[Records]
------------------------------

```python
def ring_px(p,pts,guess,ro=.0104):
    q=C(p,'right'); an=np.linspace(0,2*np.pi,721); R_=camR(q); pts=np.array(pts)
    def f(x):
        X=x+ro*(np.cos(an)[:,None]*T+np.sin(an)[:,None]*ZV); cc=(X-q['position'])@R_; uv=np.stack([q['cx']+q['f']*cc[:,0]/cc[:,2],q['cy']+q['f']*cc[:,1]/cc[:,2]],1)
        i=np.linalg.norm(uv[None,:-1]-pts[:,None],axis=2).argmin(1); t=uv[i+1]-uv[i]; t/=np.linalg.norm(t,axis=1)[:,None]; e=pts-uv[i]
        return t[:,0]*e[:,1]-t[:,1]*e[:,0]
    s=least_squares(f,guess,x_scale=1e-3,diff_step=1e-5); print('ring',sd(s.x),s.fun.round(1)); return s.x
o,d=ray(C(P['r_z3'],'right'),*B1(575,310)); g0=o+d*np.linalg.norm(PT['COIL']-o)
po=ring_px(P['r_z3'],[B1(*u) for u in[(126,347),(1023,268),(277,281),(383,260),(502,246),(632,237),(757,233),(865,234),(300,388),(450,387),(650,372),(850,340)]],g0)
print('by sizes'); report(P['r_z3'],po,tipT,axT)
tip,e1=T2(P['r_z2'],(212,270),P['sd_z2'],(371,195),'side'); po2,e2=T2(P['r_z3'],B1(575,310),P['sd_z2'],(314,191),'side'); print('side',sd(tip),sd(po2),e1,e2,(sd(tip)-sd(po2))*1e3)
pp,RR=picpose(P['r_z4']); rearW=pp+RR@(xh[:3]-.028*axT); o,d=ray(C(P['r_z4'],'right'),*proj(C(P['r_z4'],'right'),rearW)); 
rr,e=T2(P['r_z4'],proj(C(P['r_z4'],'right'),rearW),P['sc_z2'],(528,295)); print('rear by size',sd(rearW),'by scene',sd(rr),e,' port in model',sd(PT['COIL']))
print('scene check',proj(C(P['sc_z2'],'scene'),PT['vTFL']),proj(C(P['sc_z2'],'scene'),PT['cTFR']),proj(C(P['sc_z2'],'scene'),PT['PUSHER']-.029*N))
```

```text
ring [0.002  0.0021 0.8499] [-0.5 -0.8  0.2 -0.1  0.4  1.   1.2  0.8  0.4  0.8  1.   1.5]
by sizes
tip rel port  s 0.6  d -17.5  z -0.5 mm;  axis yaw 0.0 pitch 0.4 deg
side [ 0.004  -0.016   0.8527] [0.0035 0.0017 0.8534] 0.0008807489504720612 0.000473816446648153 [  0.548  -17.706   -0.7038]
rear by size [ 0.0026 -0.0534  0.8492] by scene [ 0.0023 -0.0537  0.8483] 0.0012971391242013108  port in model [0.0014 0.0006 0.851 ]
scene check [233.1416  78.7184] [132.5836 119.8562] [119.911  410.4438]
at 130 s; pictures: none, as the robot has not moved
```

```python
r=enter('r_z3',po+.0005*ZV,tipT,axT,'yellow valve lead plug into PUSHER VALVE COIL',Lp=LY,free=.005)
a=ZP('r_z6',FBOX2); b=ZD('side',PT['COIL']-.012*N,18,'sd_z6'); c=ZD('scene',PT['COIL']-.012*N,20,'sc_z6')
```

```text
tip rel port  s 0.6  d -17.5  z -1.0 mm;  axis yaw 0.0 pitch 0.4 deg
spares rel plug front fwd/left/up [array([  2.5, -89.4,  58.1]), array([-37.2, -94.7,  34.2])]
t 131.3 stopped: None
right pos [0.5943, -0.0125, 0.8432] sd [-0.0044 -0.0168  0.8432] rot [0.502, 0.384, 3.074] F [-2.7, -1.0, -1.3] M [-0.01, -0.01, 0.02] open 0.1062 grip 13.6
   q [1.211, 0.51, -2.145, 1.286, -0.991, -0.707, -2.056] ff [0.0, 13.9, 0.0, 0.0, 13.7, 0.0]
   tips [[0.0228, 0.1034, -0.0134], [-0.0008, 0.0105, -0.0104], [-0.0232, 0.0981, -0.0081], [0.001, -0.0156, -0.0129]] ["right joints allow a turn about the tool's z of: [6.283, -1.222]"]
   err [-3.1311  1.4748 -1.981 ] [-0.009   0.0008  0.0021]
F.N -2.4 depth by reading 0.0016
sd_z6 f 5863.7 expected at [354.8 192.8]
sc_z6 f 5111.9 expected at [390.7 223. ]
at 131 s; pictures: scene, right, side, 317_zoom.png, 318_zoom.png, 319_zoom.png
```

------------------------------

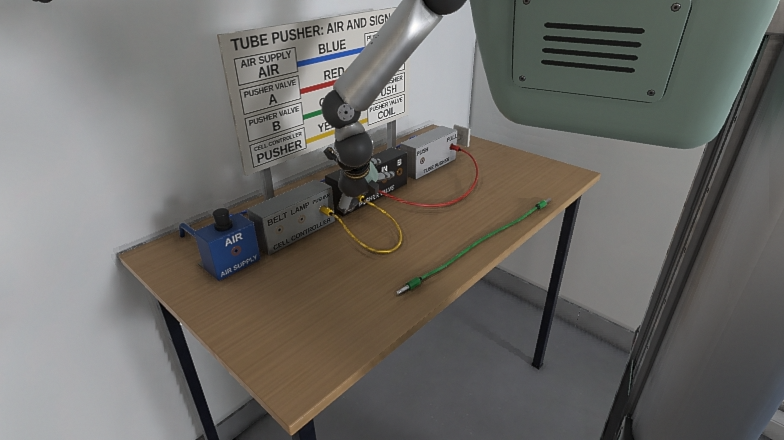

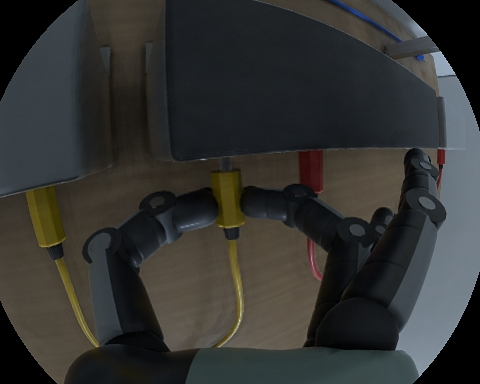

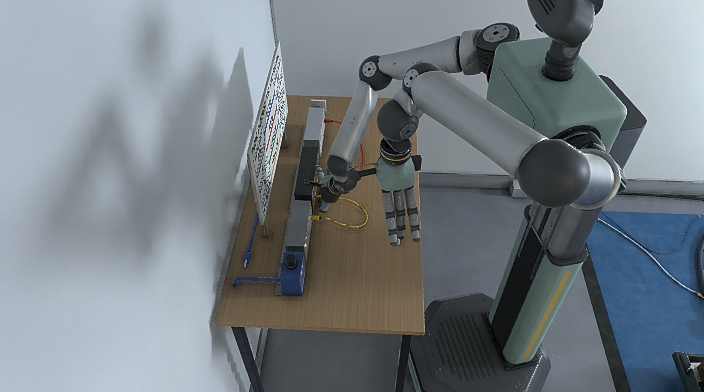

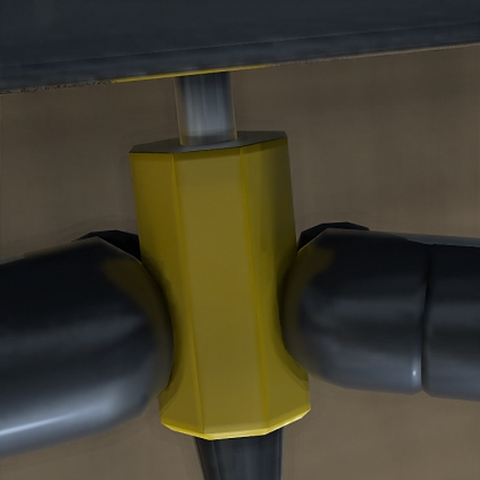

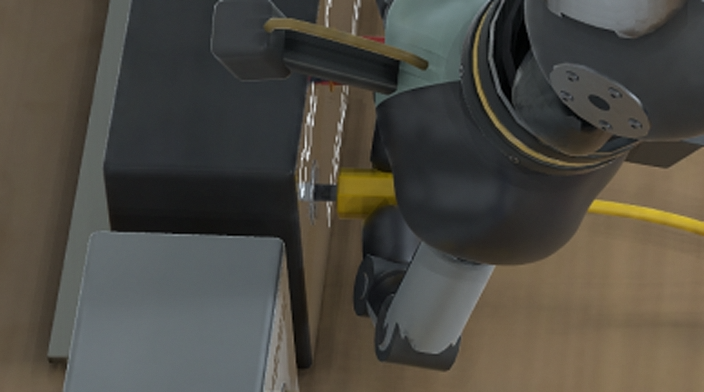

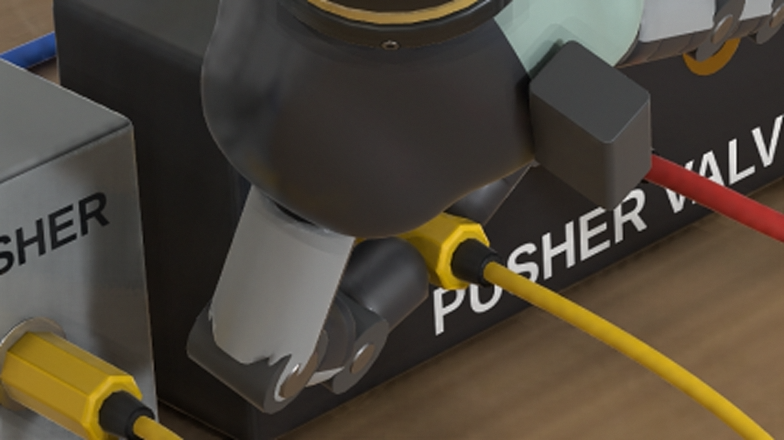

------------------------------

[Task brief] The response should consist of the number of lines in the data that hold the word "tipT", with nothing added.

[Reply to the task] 2